Brigitte Macron, Michelle Obama ou Jacinda Ardern... Ces femmes de pouvoir ont en commun d'avoir été victimes dans leur pays de fausses informations au sujet de leur identité de genre ou leur sexualité, visant à les moquer, voire les humilier.
La Première ministre néo-zélandaise Jacinda Ardern et l'ex-Première dame américaine Michelle Obama avaient elles aussi été ciblées par des rumeurs prétendant qu'elles étaient nées assignées homme, en 2017 et 2018.
Ces rumeurs se répandent comme une traînée de poudre sur internet. Et peu importe que personne ou presque ne croit que Brigitte Macron soit une femme transgenre, elles ouvrent la porte aux insultes, aux dénigrements voire au cyberharcèlement.
A l'image de ces assauts répétés subis par ces femmes puissantes, cette "désinformation genrée" touche en réalité une population plus large composée de femmes, de minorités sexuelles ou de genre engagées dans la vie publique à différentes échelles de responsabilités.
Ces contenus les prenant pour cible visent à "les réduire au silence et les évincer de la sphère politique", selon Lucina Di Meco, militante féministe et cofondatrice de #ShePersisted, une initiative mondiale pour lutter contre cette désinformation.
Ces rumeurs ont un "impact dans la vie réelle", souligne Marylie Breuil, membre du collectif féministe français Nous Toutes, engagé notamment contre les violences sexistes, sexuelles ou économiques.
A cause d'elles, "la personne qui s'expose publiquement peut voir sa carrière être totalement défaite", un phénomène souvent accompagné par un harcèlement en ligne voire hors ligne.

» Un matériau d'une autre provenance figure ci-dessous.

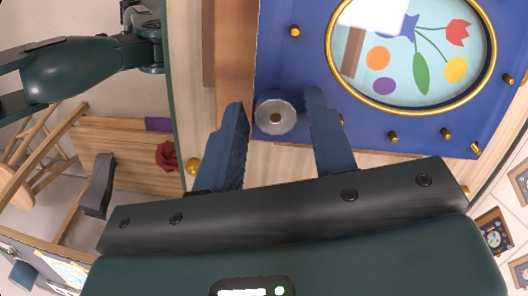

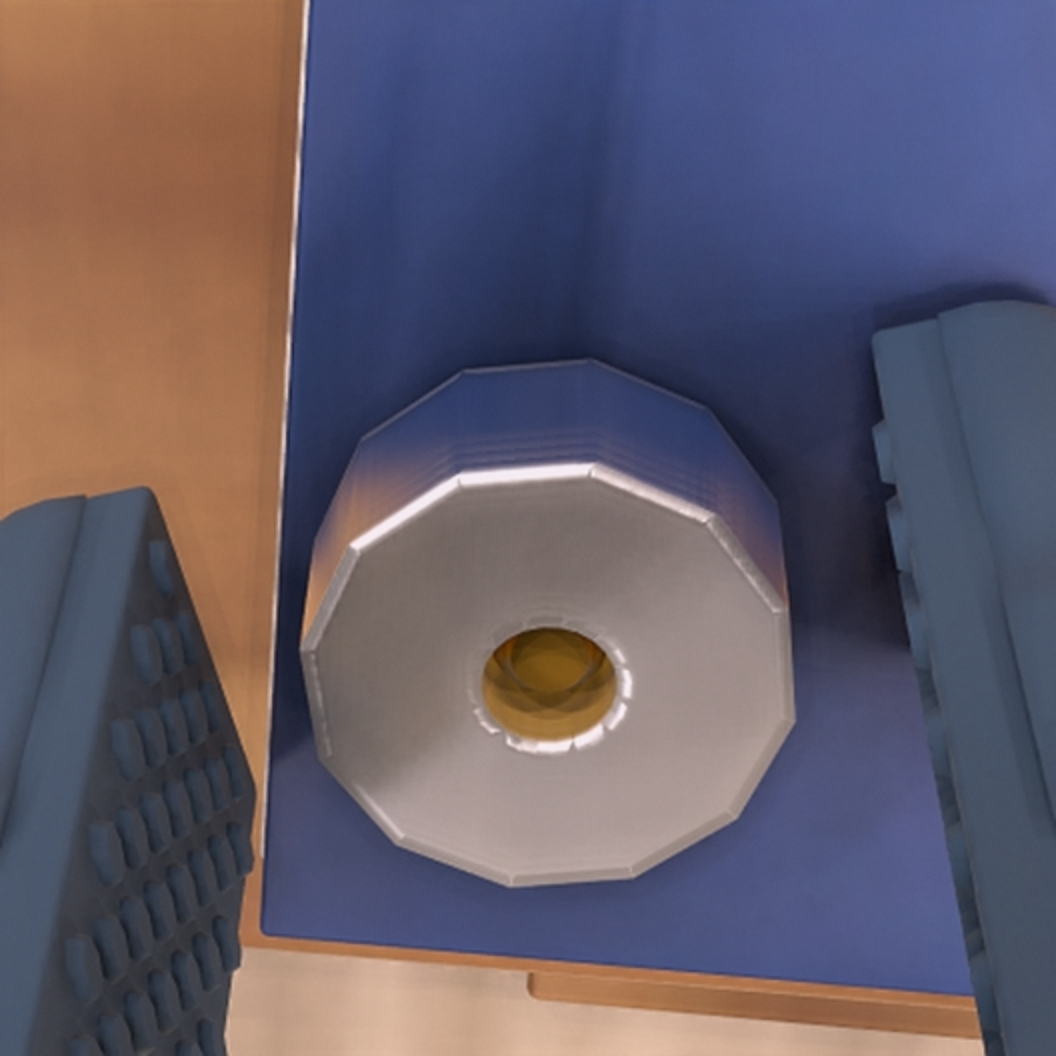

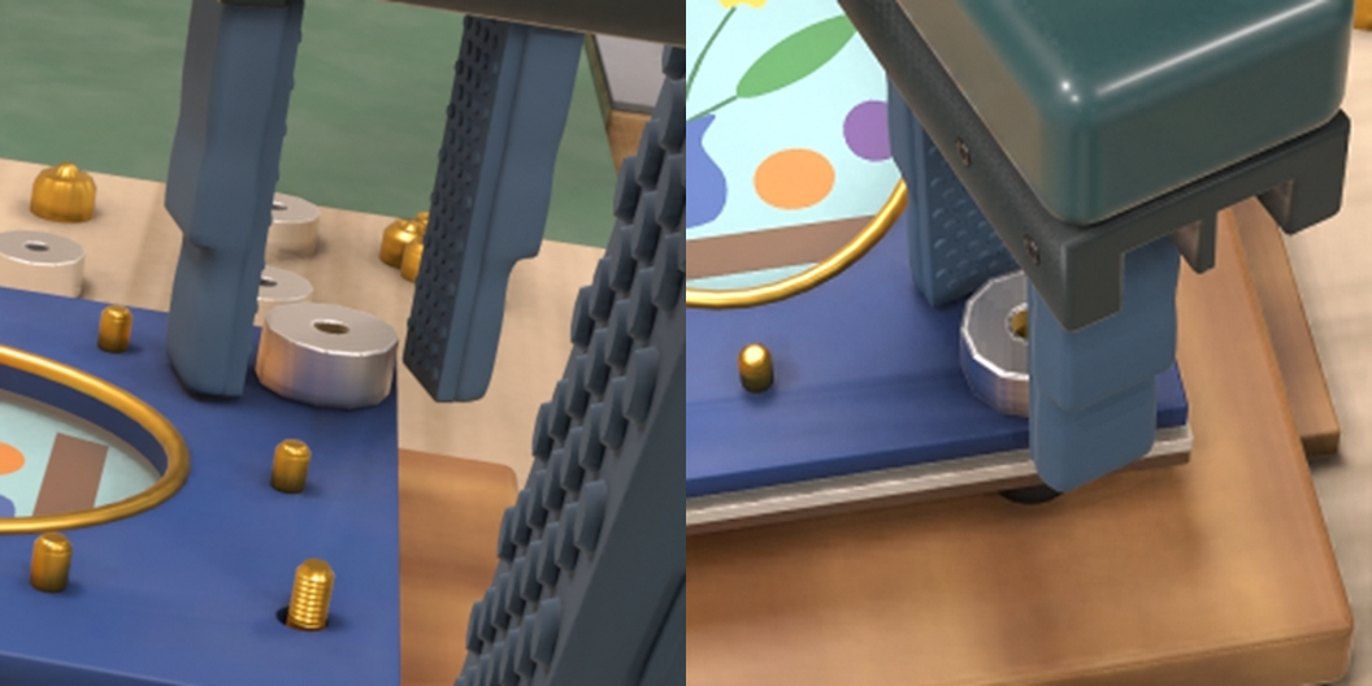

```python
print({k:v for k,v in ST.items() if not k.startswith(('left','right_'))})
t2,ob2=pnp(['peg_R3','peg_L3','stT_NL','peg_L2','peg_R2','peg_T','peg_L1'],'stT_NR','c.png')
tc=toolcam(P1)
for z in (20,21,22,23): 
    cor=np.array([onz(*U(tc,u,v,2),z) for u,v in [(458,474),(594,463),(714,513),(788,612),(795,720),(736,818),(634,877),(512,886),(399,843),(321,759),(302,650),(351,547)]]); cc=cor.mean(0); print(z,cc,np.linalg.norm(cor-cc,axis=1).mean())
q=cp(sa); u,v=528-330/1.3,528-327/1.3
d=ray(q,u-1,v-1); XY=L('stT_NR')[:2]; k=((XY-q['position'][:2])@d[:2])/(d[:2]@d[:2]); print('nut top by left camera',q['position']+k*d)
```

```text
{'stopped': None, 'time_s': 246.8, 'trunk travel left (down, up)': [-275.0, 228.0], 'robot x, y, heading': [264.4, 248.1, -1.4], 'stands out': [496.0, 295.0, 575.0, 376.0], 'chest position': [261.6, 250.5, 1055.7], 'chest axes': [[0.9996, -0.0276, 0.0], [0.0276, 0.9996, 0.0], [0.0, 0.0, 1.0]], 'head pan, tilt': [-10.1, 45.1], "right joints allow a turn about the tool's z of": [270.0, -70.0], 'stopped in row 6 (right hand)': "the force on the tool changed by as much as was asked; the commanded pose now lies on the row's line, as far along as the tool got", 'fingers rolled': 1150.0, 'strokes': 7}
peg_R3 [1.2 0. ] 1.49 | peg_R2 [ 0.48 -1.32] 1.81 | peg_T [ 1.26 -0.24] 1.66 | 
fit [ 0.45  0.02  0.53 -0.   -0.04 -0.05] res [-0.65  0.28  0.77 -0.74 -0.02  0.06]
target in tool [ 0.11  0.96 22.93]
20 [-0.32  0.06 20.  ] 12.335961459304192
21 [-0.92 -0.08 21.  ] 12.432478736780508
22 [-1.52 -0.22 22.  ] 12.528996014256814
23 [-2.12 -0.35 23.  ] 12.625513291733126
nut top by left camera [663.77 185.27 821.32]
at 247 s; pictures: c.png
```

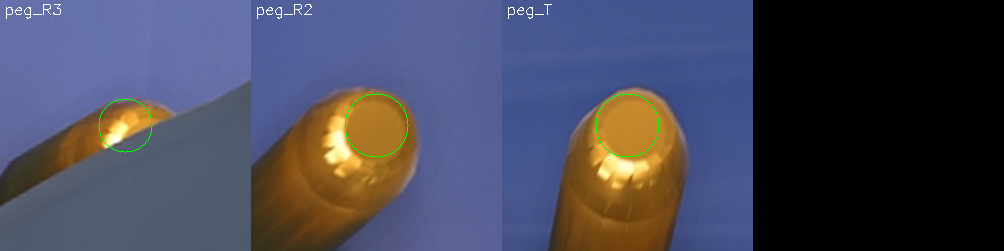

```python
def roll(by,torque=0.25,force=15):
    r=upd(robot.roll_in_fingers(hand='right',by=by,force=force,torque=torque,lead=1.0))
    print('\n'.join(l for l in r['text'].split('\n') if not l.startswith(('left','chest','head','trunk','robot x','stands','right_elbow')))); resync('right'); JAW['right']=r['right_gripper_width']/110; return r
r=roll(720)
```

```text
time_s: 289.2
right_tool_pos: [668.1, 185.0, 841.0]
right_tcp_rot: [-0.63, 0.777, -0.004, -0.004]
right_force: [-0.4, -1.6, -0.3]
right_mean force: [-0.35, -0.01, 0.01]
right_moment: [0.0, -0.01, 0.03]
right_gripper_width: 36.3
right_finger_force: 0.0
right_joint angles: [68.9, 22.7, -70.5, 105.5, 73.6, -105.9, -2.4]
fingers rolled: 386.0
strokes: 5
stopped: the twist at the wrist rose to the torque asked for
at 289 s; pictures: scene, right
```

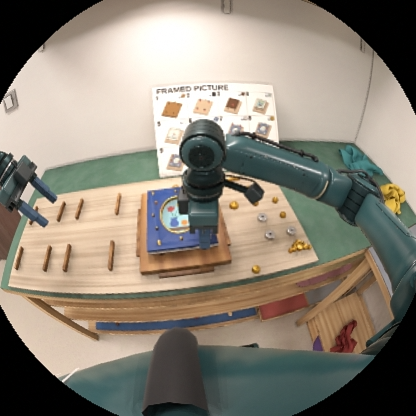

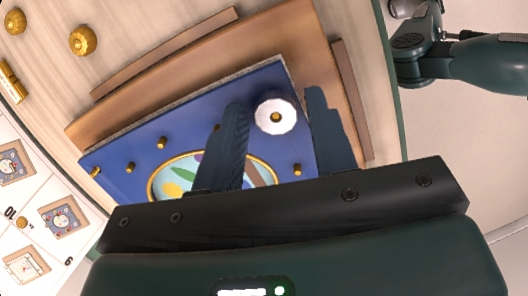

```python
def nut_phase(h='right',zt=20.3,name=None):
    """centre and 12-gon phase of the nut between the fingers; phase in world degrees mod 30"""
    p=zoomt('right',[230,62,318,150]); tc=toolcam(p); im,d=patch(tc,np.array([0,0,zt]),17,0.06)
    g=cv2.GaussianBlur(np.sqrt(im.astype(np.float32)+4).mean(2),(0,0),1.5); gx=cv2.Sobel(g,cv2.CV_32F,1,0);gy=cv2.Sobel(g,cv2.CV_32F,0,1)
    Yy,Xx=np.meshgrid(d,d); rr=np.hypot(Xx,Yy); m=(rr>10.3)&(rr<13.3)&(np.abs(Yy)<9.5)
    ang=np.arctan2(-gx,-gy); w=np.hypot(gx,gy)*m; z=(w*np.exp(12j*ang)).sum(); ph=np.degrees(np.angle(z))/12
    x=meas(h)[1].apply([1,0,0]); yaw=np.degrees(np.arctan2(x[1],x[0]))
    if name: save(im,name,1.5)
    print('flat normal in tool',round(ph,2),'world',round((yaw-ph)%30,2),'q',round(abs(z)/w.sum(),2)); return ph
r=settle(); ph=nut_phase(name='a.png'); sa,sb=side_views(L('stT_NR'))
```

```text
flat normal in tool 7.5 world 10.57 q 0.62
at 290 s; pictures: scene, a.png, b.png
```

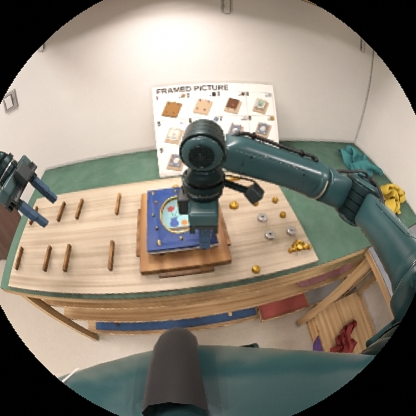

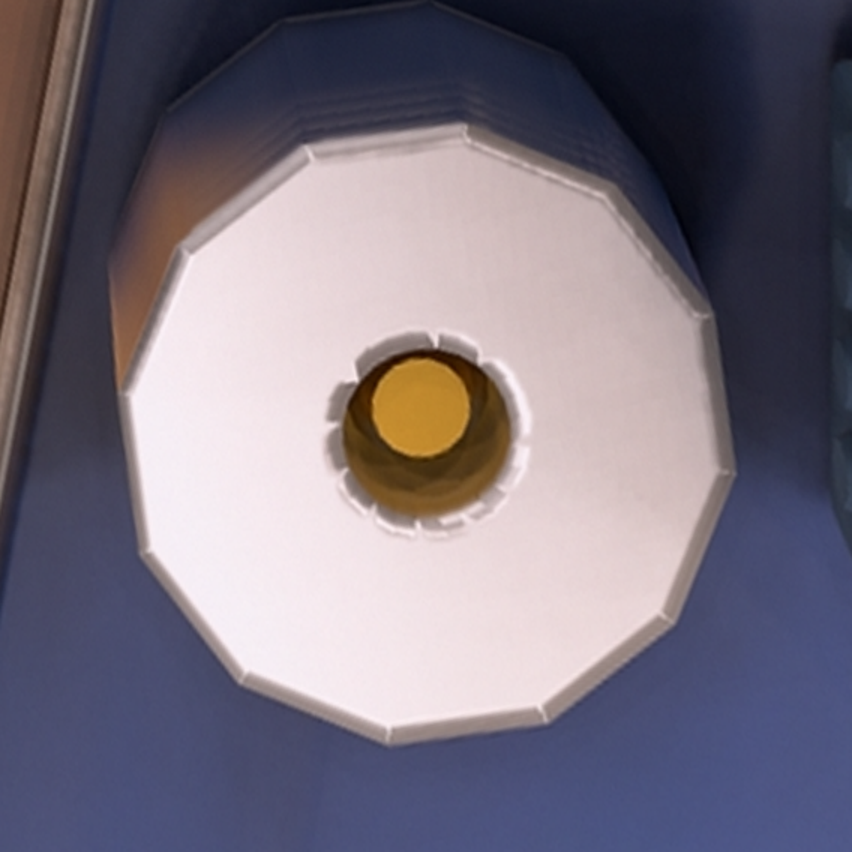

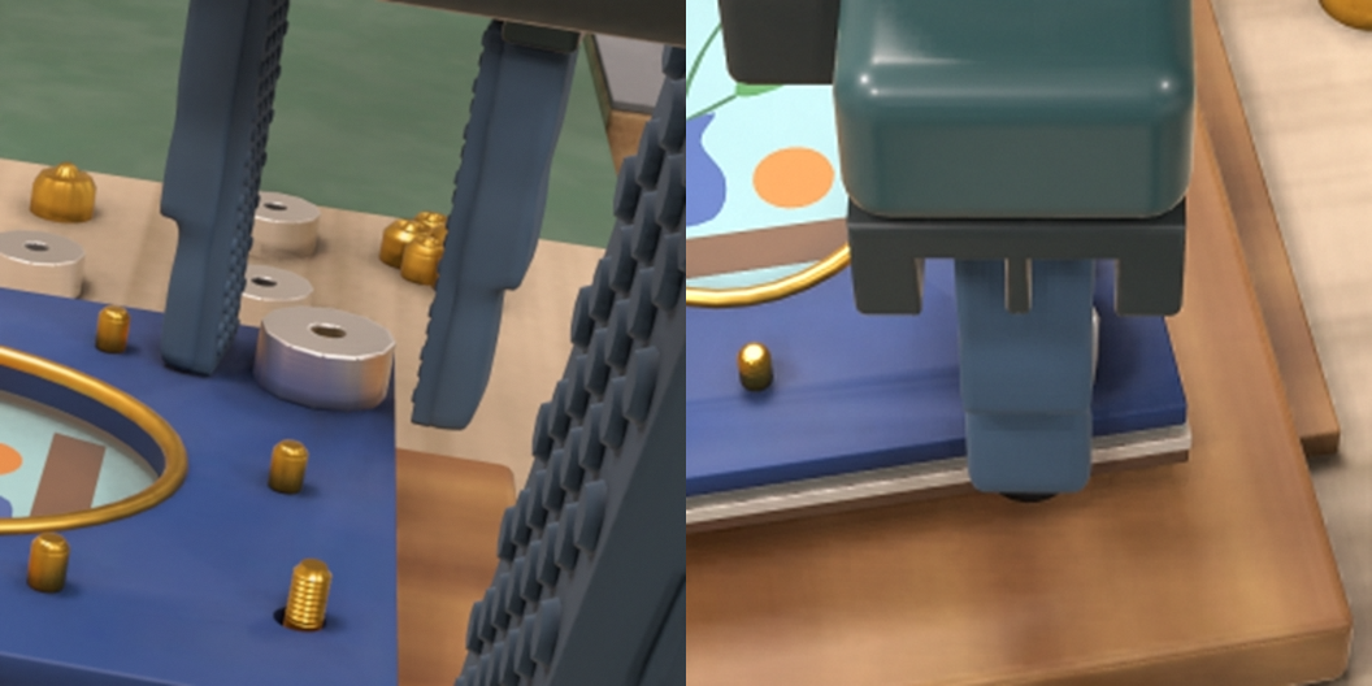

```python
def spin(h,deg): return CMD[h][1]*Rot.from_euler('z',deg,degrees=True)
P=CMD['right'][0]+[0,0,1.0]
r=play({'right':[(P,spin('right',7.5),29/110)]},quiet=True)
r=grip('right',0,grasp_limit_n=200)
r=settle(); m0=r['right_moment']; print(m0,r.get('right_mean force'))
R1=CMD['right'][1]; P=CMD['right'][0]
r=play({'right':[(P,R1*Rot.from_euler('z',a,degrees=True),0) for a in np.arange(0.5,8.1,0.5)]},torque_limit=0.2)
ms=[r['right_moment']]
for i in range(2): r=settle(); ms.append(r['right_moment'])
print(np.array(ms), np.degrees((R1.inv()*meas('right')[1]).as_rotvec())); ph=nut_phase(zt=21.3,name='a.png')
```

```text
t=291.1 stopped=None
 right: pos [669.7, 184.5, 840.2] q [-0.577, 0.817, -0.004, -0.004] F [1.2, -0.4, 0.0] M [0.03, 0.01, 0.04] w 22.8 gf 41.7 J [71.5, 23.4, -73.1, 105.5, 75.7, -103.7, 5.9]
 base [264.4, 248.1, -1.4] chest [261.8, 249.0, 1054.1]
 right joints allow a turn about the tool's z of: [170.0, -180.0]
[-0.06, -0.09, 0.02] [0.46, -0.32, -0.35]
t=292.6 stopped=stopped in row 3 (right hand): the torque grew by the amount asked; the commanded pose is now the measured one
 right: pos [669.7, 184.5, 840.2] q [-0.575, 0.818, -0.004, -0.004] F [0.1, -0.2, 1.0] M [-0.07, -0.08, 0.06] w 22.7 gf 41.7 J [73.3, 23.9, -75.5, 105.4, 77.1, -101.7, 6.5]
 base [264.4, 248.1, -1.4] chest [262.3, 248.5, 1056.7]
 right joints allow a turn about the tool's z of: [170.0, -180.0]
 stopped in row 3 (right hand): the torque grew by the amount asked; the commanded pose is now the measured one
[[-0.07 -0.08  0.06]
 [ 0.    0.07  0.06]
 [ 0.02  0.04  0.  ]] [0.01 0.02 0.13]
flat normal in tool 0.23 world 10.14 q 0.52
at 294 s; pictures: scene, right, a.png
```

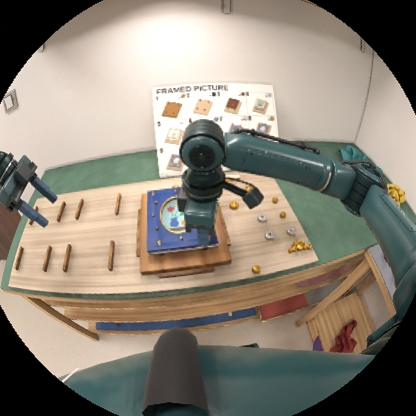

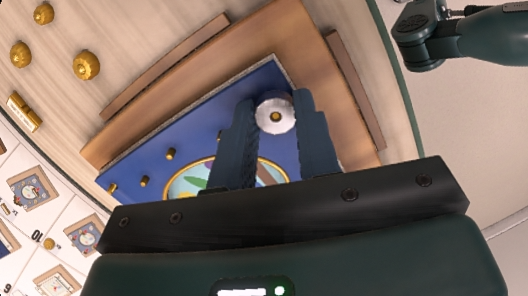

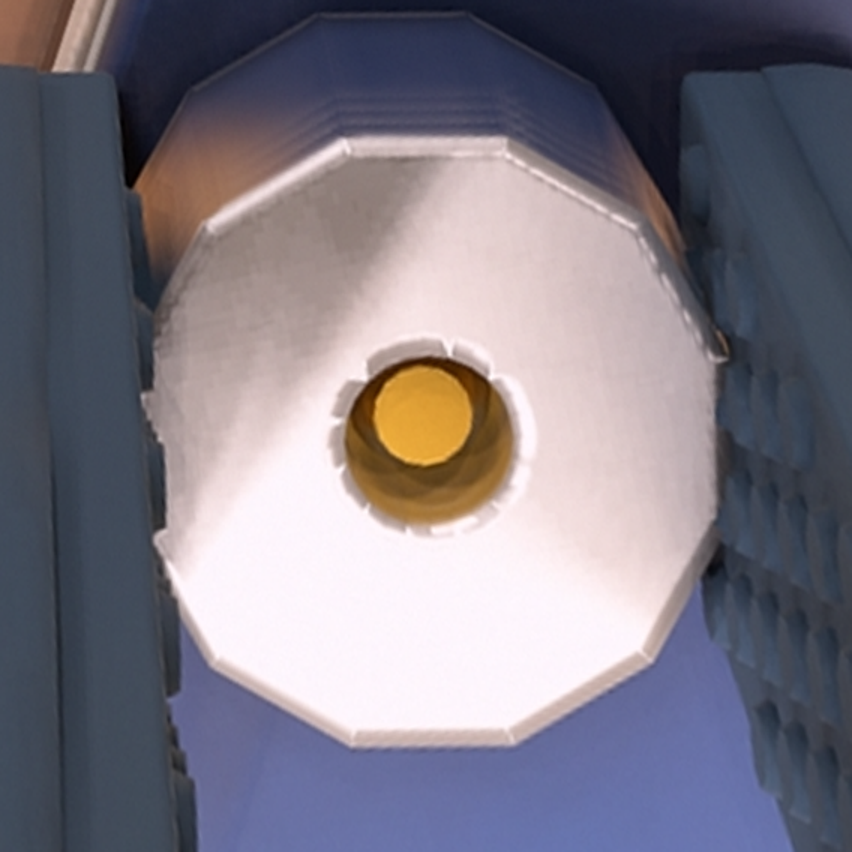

En 2013, une rumeur selon laquelle elle avait dansé en sous-vêtements à la télévision a valu à Laura Boldrini, ex-présidente de la Chambre des députés italienne, des milliers d'insultes sexistes, des menaces de viol et des montages pornographiques.
Intidhar Ahmed Jassim, candidate aux élections parlementaires en Irak début 2018, dut renoncer à se présenter, harcelée par des internautes qui ont prétendu la reconnaître dans une sextape.
En empêchant ou en décourageant ces femmes de participer à la vie publique, la désinformation genrée contribue à "l'érosion des institutions démocratiques", considère Lucina di Meco, de #ShePersisted.
En véhiculant des stéréotypes, cette forme de désinformation "dit des choses de ce qui est perçu comme non-conforme par rapport à un modèle hétéronormatif classique", analyse Réjane Sénac, directrice de recherche CNRS à l'Institut d'études politiques de Paris.
Dans le cas des rumeurs sur Brigitte Macron, la transidentité est utilisée comme un "véhicule" pour "fracturer la réputation de quelqu'un qui a une position de pouvoir dans la hiérarchie sociale", ici Emmanuel Macron, selon Maud-Yeuse Thomas, anthropologue et cofondatrice de l'Observatoire des transidentités.
Faire courir ces rumeurs sur une transidentité ou une homosexualité supposées renforce la stigmatisation des personnes LGBTI+.
En accusant Mme Macron d'une "masculinité cachée", ceux qui propagent cette rumeur utilisent la transidentité qu'ils considèrent comme une humiliation, analyse Marie-Joseph Bertini, professeure en sciences de l'information et la communication à l'Université Nice Sophia Antipolis
Mais ils en profitent aussi pour réactiver un soupçon que sa relation avec M. Macron "cache forcément" une homosexualité qui rappellerait la rumeur ayant circulé à ce sujet pendant la campagne présidentielle de 2017.
Au-delà des personnes influentes qu'elles visent, ces campagnes de désinformation contribuent très probablement "à l'augmentation, ces dernières années, des crimes haineux signalés contre les personnes LGBTI+ en Europe", alertait en juillet le Parlement européen.